Weight Loss: The Single Biggest Factor

 The Biggest Factor In Your Weight Loss

When it comes to fat loss, it comes down to one thing; the food you eat. It’s never your genetics, your age, gender, or your exercise program. Facing the reality that you are not losing weight because of the way you eat is a tough self-talk, but it is necessary. With food you eat and fat loss, there are a few variables you must think about.  I’ve detailed them here, in order of importance.

Quality

This is where you need to start. The quality of your food intake will have the biggest impact on your body composition (fat mass and lean tissue). You don’t have to be perfect right away. This is not the answer. What you need to do is observe where your food quality intake is now, and then start to move up the continuum of higher quality foods.
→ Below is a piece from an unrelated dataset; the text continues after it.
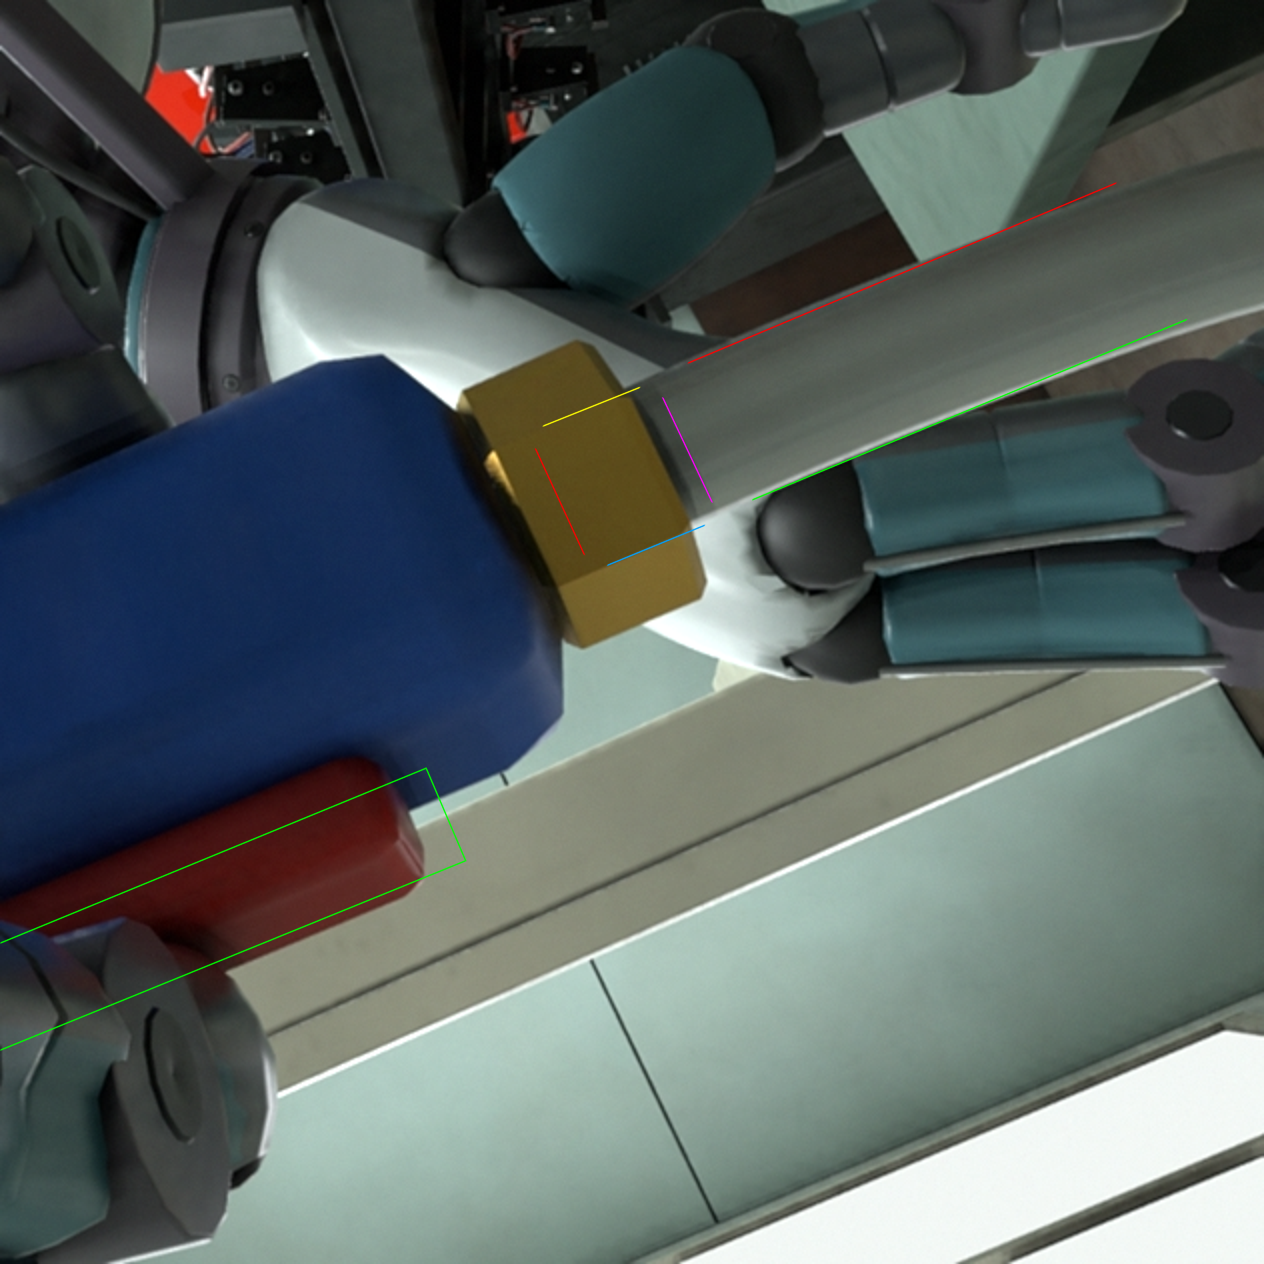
This does not mean eating junk and going straight to organic. It can be much easier than this. Say you eat a breakfast sandwich at a fast food joint. Start with taking a yogurt, any yogurt, with a piece of fruit with you to work instead. You can do better, but let’s start there. If you have a sandwich and chips for lunch, decide to eat a salad with lots of goodies on it (cheese, bacon, and yes, ranch!). This again is not perfect, but you are moving in the right direction. Towards higher quality.  You need to move through levels of the continuum of quality of food, not sprint. There is one thing for sure, you need to start here. As you increase quality and get quantity under control, body fat will drop and lean tissue will appear. You will also have more energy and feel better.

Quantity

The amount of food that you eat matters, good or bad. The amount of food you eat will have the biggest impact on your overall weight loss, but not necessarily body composition. I am not into counting calories or measuring out your food for each meal forever, but you may need to do this for a short period of time. Most people don’t have the correct experience to understand what a serving of food is for them.

This is where measuring and logging your food can be very helpful. I was for this method, then against, for it again, against it for longer, and now for it again. Simply because it works.  First of all, use your hand as your guide. A fist full of veggies is a serving, a palm of protein dense food, a thumb of fat dense food, and a cup of carb dense food is a serving. The servings you will need of each will be very individual. This is where a log is useful. Body type and activity level will have a strong impact on determining your macronutrient breakdown.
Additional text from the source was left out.